"Now and again a hopeful play doesn't hurt," Welsh playwright Alan Harris says about his Love, Lies, and Taxidermy, playing through March 4 at the Inis Nua Theatre Company at the Louis Bluver Theatre at the Drake. "People will have to get used to it."
I had just asked him, "How dare you write an optimistic play?" Love, although it navigates some heavy waters, is a play that leaves a smile with you. At a time of dark plays, it stands out. "A lot of people are saying to me, 'Wow, to have a romcom, however offbeat, that's different – and there aren't that many plays that are optimistic about the human condition."
Set in Wales, Love concerns a crush, an ice cream truck, the struggle between small business and big box stores, the working life in a cold town in Wales … and … taxidermy? "I've always been slightly obsessed with taxidermy, actually," says Harris, "and it'll take a lot of therapy to figure out why.

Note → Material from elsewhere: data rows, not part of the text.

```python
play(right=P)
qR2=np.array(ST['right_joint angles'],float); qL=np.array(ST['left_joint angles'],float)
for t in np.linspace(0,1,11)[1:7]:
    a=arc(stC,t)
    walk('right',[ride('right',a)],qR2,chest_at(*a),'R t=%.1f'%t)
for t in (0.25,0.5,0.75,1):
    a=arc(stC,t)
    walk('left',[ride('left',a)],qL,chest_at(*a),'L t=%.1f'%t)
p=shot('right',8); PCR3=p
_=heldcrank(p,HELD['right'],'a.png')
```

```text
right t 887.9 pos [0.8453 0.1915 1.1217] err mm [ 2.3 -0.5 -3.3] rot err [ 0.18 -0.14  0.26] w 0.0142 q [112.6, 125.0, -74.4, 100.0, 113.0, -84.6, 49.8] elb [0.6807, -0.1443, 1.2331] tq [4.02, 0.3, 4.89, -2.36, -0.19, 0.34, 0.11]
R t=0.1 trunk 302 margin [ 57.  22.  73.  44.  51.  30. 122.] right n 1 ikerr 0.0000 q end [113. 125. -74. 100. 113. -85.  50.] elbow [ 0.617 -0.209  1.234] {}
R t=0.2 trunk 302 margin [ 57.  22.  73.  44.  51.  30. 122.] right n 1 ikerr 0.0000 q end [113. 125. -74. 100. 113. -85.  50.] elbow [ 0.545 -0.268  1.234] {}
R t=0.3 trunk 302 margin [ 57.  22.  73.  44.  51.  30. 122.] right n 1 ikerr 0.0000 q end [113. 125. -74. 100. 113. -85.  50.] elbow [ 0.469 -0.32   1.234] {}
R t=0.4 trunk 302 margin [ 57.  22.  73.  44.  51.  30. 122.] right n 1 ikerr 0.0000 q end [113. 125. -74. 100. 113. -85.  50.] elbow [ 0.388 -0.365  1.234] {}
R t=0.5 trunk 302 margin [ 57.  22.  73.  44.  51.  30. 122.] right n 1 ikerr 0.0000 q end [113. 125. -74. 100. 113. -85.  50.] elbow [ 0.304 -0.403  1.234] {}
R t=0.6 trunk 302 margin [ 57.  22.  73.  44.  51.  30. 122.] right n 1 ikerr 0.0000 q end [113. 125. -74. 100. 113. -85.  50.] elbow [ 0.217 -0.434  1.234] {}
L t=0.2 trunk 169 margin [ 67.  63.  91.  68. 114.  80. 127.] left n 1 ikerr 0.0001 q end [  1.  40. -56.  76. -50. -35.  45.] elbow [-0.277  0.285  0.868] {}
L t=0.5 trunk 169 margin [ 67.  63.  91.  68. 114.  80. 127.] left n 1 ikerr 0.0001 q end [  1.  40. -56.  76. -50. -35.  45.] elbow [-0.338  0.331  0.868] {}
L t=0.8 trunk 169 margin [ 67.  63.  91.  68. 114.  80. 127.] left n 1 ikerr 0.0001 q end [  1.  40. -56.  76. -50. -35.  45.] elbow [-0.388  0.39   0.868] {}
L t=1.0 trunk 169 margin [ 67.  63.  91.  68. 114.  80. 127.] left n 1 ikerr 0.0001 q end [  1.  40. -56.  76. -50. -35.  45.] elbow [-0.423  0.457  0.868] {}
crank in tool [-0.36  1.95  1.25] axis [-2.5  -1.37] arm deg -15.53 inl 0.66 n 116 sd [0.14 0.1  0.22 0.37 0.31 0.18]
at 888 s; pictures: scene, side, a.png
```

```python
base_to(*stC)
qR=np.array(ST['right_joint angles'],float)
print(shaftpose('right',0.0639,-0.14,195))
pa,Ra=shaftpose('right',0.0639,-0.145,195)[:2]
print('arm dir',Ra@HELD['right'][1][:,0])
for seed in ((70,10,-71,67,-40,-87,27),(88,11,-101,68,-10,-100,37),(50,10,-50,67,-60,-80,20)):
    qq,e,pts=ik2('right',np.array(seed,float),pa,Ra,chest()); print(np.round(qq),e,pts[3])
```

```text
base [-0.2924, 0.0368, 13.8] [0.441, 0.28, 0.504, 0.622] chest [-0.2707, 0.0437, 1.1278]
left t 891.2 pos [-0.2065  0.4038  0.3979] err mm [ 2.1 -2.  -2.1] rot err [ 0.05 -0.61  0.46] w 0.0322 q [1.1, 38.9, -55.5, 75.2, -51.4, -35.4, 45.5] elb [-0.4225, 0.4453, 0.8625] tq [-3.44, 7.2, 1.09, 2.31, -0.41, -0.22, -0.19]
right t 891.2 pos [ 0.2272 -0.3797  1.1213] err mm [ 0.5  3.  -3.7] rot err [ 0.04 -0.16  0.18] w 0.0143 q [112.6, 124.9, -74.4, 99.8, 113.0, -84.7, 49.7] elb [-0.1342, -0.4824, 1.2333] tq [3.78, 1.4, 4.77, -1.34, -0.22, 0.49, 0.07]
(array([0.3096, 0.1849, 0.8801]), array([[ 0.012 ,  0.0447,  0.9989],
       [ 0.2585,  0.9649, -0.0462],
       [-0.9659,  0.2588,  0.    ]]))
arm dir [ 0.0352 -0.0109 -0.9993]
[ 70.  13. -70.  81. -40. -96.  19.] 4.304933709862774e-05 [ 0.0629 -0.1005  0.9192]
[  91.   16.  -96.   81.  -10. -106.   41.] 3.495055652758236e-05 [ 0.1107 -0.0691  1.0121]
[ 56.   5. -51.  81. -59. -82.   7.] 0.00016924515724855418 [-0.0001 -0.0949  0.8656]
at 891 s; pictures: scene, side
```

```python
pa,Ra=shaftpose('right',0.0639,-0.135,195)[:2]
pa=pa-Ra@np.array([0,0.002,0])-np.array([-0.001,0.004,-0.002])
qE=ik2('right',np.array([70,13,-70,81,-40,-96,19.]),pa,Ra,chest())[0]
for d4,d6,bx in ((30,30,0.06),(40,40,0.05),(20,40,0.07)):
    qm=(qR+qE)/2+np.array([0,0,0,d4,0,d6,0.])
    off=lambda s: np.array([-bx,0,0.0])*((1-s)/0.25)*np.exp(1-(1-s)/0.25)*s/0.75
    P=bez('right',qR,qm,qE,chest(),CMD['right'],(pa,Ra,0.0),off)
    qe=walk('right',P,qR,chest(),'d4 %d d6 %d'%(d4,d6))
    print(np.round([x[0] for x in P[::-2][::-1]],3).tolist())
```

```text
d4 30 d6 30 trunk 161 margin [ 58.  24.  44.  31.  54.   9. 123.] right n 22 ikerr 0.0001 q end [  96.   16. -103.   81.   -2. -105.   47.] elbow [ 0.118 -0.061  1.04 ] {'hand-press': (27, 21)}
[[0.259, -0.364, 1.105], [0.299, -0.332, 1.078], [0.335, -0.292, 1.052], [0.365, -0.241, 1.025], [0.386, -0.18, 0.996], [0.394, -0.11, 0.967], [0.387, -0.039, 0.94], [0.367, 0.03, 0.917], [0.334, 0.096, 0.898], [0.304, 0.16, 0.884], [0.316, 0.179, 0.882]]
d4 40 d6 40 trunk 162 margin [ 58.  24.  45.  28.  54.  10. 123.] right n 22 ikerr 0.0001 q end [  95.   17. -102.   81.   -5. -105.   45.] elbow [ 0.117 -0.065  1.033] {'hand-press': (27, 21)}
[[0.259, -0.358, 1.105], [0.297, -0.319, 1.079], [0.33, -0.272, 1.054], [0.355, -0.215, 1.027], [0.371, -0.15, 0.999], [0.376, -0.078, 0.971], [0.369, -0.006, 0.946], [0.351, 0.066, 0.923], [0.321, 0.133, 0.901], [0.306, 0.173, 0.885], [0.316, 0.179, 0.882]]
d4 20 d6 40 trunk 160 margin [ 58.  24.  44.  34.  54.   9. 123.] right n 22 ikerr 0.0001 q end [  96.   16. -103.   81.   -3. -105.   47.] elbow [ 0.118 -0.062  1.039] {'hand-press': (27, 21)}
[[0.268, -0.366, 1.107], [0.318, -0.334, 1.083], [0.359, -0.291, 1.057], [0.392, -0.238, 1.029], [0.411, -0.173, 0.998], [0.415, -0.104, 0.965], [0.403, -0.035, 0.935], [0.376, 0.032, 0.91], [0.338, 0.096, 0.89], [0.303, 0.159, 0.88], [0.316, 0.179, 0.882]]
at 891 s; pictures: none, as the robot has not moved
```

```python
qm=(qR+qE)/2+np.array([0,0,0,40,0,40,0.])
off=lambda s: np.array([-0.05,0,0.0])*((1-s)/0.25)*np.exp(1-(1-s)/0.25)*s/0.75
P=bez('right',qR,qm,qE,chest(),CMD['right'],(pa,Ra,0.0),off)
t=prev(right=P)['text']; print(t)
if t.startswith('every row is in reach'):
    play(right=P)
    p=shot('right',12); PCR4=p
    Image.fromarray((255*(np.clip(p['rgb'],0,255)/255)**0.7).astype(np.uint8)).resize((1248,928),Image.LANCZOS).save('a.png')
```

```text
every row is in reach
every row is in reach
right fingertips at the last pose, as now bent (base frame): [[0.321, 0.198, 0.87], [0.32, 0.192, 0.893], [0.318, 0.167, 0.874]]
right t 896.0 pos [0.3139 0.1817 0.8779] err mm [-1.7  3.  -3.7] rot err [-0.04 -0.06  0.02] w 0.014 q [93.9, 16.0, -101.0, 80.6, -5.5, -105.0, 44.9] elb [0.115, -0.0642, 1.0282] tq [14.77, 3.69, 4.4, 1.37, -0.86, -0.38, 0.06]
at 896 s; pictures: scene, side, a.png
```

In London, there's an amazing taxidermy shop in the Essex Road, and I used to cycle past there every day."
Love debuted at the Edinburgh Fringe, at the marvelous Roundabout Theatre, and its appearance here continues what's becoming an Edinburgh-Philly lifeline. Harris has just seen Inis Nua run through his play for the first time.
"It is an odd experience to see your play done in a different culture," he says, "although I love what Inis Nua are doing with it. Then again, there are a lot of American references in the play, especially film references. It's a teenage, idealistic thing, a theme running through the play: We are living our own movie, and the characters want to rewrite the movies they're living. Don't we all, right?"